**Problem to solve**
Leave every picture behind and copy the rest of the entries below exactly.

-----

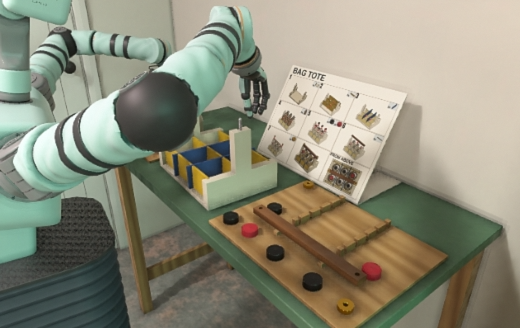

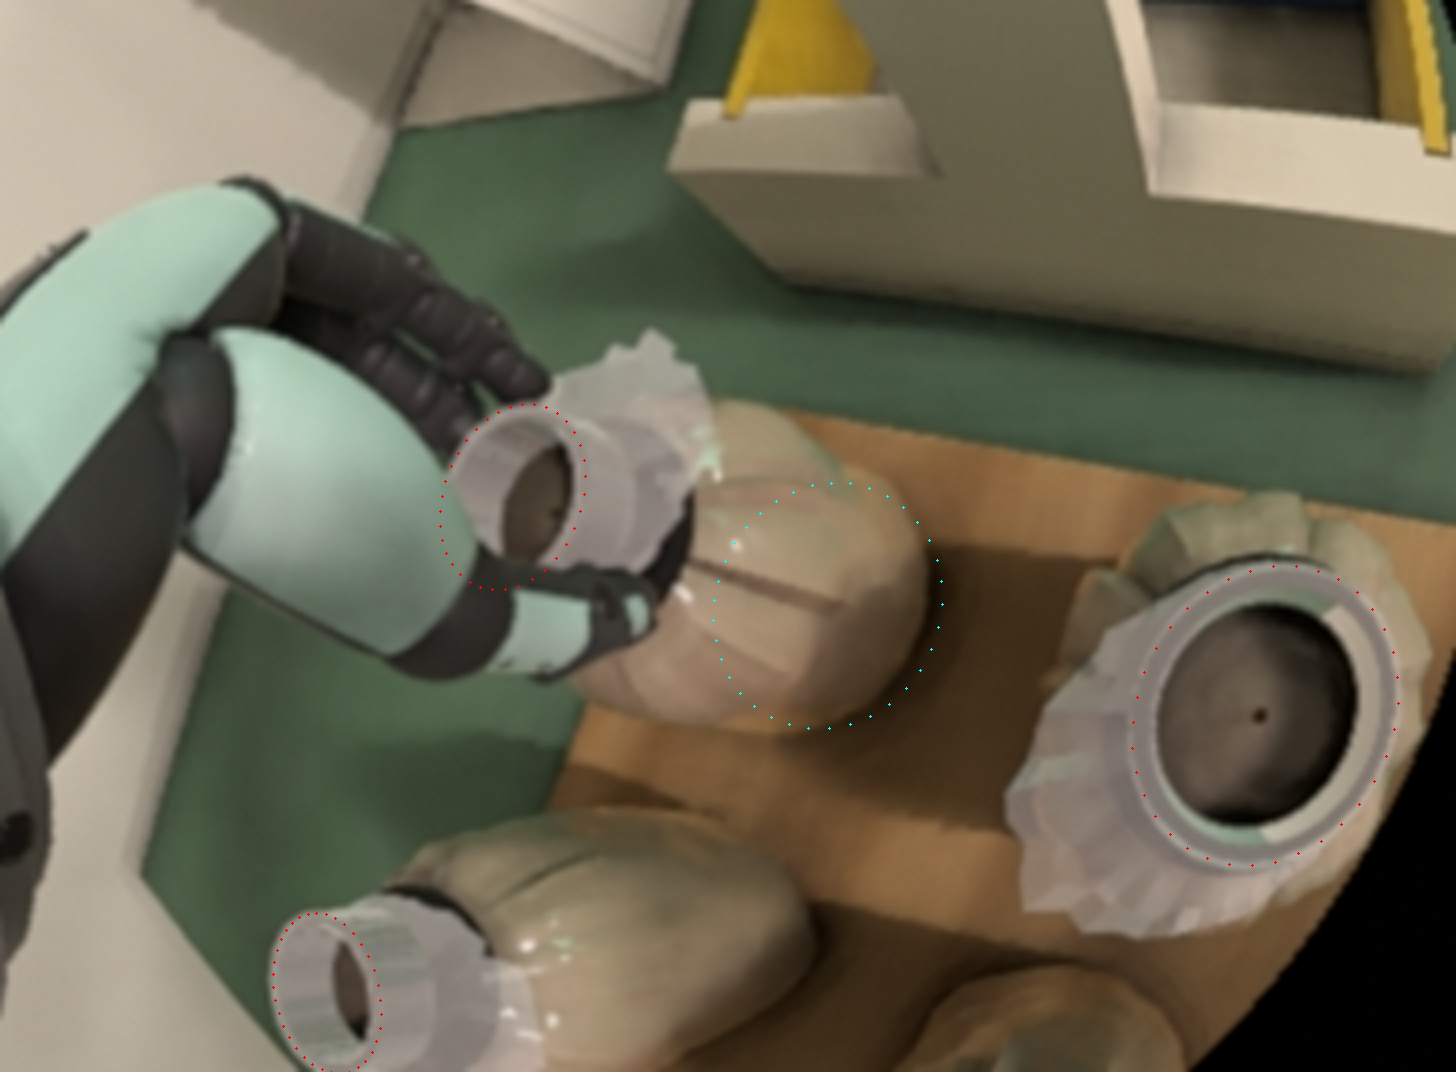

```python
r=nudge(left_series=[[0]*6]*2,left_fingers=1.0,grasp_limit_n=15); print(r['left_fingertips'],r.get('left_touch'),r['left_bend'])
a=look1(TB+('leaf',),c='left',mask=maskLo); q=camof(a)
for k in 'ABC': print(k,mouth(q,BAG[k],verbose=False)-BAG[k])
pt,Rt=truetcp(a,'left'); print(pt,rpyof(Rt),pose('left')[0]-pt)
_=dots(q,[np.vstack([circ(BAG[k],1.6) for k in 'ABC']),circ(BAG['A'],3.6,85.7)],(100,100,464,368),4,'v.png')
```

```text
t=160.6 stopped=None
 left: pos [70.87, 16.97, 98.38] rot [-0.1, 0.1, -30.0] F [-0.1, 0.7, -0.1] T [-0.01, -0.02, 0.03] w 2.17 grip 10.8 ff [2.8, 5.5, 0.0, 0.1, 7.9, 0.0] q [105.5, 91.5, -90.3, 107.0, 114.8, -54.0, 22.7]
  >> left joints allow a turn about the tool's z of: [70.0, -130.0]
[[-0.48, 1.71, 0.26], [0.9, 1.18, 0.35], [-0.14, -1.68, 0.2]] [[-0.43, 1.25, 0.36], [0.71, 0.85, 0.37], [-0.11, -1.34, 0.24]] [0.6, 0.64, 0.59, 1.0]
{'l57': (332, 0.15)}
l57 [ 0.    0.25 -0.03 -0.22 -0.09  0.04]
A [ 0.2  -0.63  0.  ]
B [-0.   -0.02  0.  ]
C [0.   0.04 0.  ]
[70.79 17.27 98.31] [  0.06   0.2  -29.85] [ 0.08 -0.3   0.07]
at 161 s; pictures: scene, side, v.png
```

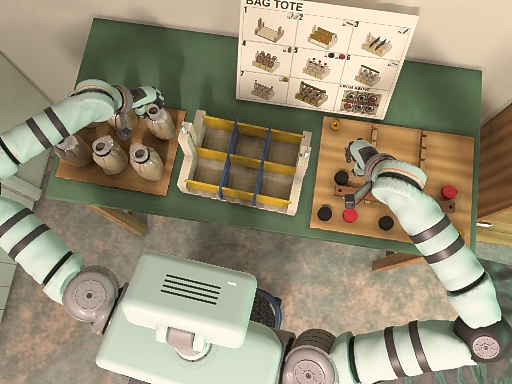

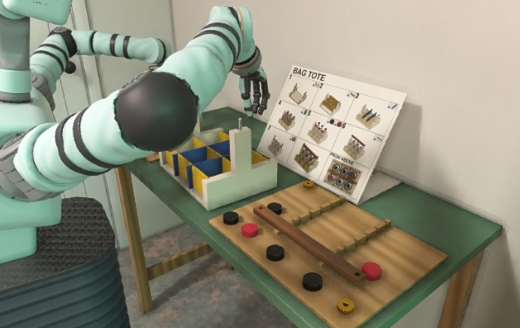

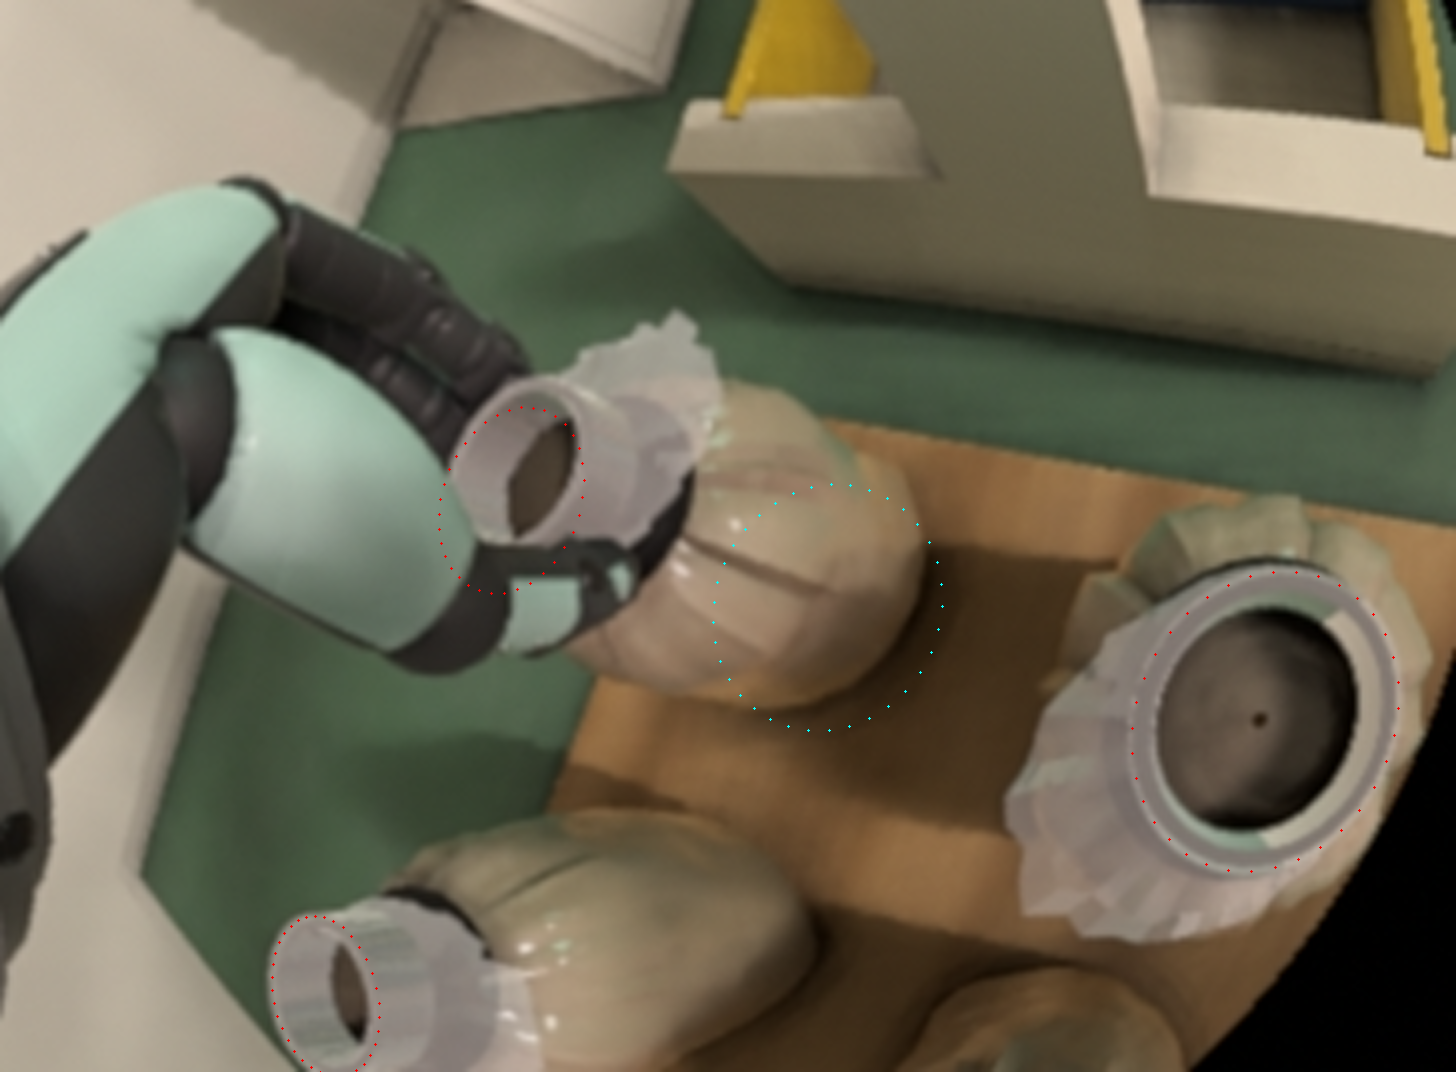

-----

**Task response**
```python
r=nudge(left_series=[[0]*6]*2,left_fingers=1.0,grasp_limit_n=15); print(r['left_fingertips'],r.get('left_touch'),r['left_bend'])
a=look1(TB+('leaf',),c='left',mask=maskLo); q=camof(a)
for k in 'ABC': print(k,mouth(q,BAG[k],verbose=False)-BAG[k])
pt,Rt=truetcp(a,'left'); print(pt,rpyof(Rt),pose('left')[0]-pt)
_=dots(q,[np.vstack([circ(BAG[k],1.6) for k in 'ABC']),circ(BAG['A'],3.6,85.7)],(100,100,464,368),4,'v.png')
```

```text
t=160.6 stopped=None
 left: pos [70.87, 16.97, 98.38] rot [-0.1, 0.1, -30.0] F [-0.1, 0.7, -0.1] T [-0.01, -0.02, 0.03] w 2.17 grip 10.8 ff [2.8, 5.5, 0.0, 0.1, 7.9, 0.0] q [105.5, 91.5, -90.3, 107.0, 114.8, -54.0, 22.7]
  >> left joints allow a turn about the tool's z of: [70.0, -130.0]
[[-0.48, 1.71, 0.26], [0.9, 1.18, 0.35], [-0.14, -1.68, 0.2]] [[-0.43, 1.25, 0.36], [0.71, 0.85, 0.37], [-0.11, -1.34, 0.24]] [0.6, 0.64, 0.59, 1.0]
{'l57': (332, 0.15)}
l57 [ 0.    0.25 -0.03 -0.22 -0.09  0.04]
A [ 0.2  -0.63  0.  ]
B [-0.   -0.02  0.  ]
C [0.   0.04 0.  ]
[70.79 17.27 98.31] [  0.06   0.2  -29.85] [ 0.08 -0.3   0.07]
at 161 s; pictures: scene, side, v.png
```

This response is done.